A functional bioassay was used to demonstrate that the antibody pair (A7.39 and B2.6) effectively neutralizes GM-CSF as shown in FIG. 11. FDC-P1 cells were seeded into 96-well plates (3000 cells/well). These cells require GM-CSF to proliferate. GM-CSF (200 pg/ml) was mixed with serial dilutions of B2.6 (0.001-100 ug/ml) and A7.39 (0.001-100 ug/ml) and added to the cells. Control cells were exposed to GM-CSF not mixed with antibodies. Cell proliferation was quantified after 3 days of culture using tetrazolium-based cell proliferation assay (Promega). GM-CSF neutralisation was calculated as percentage of inhibition of FDC-P1 growth with the following formula: [1−(OD of a single well−average OD of control cells grown without GM-CSF)×(average OD of control cells grown with GM-CSF−average OD of control cells grown without GM-CSF)−1]×100.

Example 9—Formulations of GL67A/RNA Complexes for GM-CSF Expression

For most indications the short burst (a day or two) of protein expression achieved through mRNA-mediated transfection is a disadvantage.
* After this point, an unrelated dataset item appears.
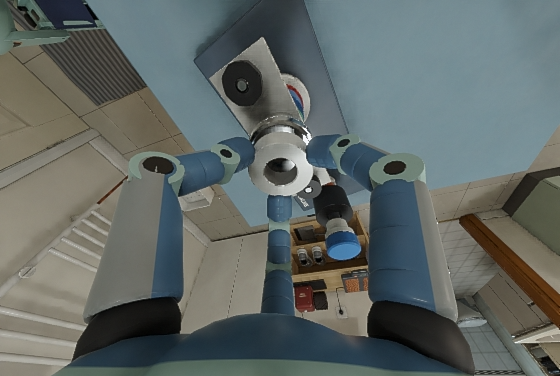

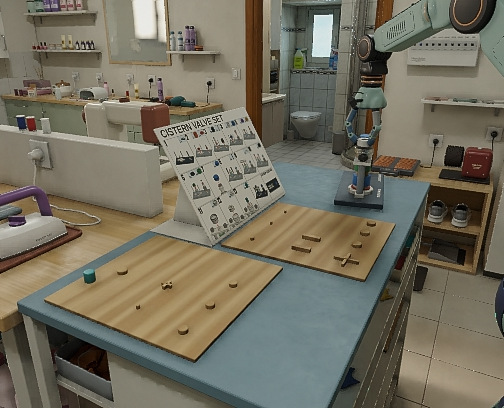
However, in the context of aPAP this likely represents an advantage in terms of the efficacy/toxicity window. In addition, GM-CSF mRNA transfer will support translation of the protein in the cytoplasm, thereby bypassing the nuclear membrane which presents a significant barrier for plasmids. In turn, this may allow for significantly smaller amounts of nucleic acids to be used to achieve GM-CSF expression compared to plasmid DNA.
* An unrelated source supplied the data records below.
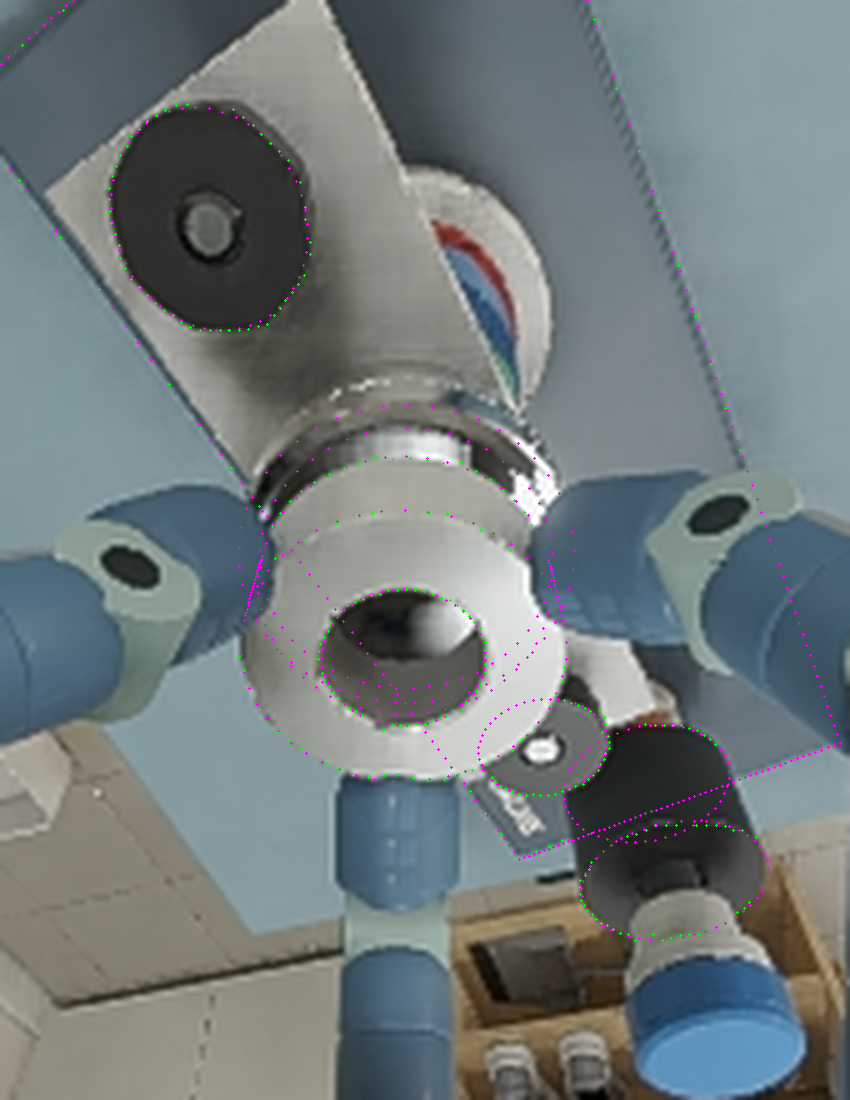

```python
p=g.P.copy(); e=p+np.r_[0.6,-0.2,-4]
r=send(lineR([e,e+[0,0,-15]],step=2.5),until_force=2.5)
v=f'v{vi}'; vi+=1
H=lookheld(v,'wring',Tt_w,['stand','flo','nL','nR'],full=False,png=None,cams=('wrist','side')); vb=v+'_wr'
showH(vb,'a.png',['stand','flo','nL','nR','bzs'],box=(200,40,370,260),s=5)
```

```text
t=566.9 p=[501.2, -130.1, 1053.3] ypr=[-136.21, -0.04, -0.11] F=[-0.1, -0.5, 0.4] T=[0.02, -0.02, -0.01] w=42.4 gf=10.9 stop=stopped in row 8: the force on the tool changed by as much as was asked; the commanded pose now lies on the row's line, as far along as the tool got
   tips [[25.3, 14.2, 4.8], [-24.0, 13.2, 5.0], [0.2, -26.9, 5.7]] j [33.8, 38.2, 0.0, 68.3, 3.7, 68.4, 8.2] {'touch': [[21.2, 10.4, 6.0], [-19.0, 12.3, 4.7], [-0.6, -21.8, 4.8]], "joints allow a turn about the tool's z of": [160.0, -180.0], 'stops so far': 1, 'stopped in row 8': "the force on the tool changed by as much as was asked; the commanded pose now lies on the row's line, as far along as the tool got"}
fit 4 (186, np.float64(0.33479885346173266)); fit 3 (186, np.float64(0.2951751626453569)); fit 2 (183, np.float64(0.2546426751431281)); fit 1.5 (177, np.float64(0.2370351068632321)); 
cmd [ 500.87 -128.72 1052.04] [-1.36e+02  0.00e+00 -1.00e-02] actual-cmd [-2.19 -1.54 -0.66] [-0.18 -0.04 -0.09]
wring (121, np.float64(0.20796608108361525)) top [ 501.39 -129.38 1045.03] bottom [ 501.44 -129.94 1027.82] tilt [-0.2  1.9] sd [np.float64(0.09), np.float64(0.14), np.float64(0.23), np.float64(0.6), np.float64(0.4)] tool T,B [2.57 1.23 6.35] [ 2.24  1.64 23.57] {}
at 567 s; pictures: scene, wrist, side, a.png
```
Accordingly, it was investigated whether GL67A could facilitate expression of mRNA expression. 293 T cells were transfected with mF-Luc (500 ng per well in 24-well plate) or remained UT as control (n=6 per group). After 8 hours incubation, cell lysates were harvested. Total protein concentration and luciferase expression were quantified. As shown in FIG. 12, GL67A was capable of delivering mRNA to 293 T cells, where it was expressed. These in vitro data suggests that GL67A:mRNA ratios in the range of from 2:1 to 4:1 may be particularly effective.